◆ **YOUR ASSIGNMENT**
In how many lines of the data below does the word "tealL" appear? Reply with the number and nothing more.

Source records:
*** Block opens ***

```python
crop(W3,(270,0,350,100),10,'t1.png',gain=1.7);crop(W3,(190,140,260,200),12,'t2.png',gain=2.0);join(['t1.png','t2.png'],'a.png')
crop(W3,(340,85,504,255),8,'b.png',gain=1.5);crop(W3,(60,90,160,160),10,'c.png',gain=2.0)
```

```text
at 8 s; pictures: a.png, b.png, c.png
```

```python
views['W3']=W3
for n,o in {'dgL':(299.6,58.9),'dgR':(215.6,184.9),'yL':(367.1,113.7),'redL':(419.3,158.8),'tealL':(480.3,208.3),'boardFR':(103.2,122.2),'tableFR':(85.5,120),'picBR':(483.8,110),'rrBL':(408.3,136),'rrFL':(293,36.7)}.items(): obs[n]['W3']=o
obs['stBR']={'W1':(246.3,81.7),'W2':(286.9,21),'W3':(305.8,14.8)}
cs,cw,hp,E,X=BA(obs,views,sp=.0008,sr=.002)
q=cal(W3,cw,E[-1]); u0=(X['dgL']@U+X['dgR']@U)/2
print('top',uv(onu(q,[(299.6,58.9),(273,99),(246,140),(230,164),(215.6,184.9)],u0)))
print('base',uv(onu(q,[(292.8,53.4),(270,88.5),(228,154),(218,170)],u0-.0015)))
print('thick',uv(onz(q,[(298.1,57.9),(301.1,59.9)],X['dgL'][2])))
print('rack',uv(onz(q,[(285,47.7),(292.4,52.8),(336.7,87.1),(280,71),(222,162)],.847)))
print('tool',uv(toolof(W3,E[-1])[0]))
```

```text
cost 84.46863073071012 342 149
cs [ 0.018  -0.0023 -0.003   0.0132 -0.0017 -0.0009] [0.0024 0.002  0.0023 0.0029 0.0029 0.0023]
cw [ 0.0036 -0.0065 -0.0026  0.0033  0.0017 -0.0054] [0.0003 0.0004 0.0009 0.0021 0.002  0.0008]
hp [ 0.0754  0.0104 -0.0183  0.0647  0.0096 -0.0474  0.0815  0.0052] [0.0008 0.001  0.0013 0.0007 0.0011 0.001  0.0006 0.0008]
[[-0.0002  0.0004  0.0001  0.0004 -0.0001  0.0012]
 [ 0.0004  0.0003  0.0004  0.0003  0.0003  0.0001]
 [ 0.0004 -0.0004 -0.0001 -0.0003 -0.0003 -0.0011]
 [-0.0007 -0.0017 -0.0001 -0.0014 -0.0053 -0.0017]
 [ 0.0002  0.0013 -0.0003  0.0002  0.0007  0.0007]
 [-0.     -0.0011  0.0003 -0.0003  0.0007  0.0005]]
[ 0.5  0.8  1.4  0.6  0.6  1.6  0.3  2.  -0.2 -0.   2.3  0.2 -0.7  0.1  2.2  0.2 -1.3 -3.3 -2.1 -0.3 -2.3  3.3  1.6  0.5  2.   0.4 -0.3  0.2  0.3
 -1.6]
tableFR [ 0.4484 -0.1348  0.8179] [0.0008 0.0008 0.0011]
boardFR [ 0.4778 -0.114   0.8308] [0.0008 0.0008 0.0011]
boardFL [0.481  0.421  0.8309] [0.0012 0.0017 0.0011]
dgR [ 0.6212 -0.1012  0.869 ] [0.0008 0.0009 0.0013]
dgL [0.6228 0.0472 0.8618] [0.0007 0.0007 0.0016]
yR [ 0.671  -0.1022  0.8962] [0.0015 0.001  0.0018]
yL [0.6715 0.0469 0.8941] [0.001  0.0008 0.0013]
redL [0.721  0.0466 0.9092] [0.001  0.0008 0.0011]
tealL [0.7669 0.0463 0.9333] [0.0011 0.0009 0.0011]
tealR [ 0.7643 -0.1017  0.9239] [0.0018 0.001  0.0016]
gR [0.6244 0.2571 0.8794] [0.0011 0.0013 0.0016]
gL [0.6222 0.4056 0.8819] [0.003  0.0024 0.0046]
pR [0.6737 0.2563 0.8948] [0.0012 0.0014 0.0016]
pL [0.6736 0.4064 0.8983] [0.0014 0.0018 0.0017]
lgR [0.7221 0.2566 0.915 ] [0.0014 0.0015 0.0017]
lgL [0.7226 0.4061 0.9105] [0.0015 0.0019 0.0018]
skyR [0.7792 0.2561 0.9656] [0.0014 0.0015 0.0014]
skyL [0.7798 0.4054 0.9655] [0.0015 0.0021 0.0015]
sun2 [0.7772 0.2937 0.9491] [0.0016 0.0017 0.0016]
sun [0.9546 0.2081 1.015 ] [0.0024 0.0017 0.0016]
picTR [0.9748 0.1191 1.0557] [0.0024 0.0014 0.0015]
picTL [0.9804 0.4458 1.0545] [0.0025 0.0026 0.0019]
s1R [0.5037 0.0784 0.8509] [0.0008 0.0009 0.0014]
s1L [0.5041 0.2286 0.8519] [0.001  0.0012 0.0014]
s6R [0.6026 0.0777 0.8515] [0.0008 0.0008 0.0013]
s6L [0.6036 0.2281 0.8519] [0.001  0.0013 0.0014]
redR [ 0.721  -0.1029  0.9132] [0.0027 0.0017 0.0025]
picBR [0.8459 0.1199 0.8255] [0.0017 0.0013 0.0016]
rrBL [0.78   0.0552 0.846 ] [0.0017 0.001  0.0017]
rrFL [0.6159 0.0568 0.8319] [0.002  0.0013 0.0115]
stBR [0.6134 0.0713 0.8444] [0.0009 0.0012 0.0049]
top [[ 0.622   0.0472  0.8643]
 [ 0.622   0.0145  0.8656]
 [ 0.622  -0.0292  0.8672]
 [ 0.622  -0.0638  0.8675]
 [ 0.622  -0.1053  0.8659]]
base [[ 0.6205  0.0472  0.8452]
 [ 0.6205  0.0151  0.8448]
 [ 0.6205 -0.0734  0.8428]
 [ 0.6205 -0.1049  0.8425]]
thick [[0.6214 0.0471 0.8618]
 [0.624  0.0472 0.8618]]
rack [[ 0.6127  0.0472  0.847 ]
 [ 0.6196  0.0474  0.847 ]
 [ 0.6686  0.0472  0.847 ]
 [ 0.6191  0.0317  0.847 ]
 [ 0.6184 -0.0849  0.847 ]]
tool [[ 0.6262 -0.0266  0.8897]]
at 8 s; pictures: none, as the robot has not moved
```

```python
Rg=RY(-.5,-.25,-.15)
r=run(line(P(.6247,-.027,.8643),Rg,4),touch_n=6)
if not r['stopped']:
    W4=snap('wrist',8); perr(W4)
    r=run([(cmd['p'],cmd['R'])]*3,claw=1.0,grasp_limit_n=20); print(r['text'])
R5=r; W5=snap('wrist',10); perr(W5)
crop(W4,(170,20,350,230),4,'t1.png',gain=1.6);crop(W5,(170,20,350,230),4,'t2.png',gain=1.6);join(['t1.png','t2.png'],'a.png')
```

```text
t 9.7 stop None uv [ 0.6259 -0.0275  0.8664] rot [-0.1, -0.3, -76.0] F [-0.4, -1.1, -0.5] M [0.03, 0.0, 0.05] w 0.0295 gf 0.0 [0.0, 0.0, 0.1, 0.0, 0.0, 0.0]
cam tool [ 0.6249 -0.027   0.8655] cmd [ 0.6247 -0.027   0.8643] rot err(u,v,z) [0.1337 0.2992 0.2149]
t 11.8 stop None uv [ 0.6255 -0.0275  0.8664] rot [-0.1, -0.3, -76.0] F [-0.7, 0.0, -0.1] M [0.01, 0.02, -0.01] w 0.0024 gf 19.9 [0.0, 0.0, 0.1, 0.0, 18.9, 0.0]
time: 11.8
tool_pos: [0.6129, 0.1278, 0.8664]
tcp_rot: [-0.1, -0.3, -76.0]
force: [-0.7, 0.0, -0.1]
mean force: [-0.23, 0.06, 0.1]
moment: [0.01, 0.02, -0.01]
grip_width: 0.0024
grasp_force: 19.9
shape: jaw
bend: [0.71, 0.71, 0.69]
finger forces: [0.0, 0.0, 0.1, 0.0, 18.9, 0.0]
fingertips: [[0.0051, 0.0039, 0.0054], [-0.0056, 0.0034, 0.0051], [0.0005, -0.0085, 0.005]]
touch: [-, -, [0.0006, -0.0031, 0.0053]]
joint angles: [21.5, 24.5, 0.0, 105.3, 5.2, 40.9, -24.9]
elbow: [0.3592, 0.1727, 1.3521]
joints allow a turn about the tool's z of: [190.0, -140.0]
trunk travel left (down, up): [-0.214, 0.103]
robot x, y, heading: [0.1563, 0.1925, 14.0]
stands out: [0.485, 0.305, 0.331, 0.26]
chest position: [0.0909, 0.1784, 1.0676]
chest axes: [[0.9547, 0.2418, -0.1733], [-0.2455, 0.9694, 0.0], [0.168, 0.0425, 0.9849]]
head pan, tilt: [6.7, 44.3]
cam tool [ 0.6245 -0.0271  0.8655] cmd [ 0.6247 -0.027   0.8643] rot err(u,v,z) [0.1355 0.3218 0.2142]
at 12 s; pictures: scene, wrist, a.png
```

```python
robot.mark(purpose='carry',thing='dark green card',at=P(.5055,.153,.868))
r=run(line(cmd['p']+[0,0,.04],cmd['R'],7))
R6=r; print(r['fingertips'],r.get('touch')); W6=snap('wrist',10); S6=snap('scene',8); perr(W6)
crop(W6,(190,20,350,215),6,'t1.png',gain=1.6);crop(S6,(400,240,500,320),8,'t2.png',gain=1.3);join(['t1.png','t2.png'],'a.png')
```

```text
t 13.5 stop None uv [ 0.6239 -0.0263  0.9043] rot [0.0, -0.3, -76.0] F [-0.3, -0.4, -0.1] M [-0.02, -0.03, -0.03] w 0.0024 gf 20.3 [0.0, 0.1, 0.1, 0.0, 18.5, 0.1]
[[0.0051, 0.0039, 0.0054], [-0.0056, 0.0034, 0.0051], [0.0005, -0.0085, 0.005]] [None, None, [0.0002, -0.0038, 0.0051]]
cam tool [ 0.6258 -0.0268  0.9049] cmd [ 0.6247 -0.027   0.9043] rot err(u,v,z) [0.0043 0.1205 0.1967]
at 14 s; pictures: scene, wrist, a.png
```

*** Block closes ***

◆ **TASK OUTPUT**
2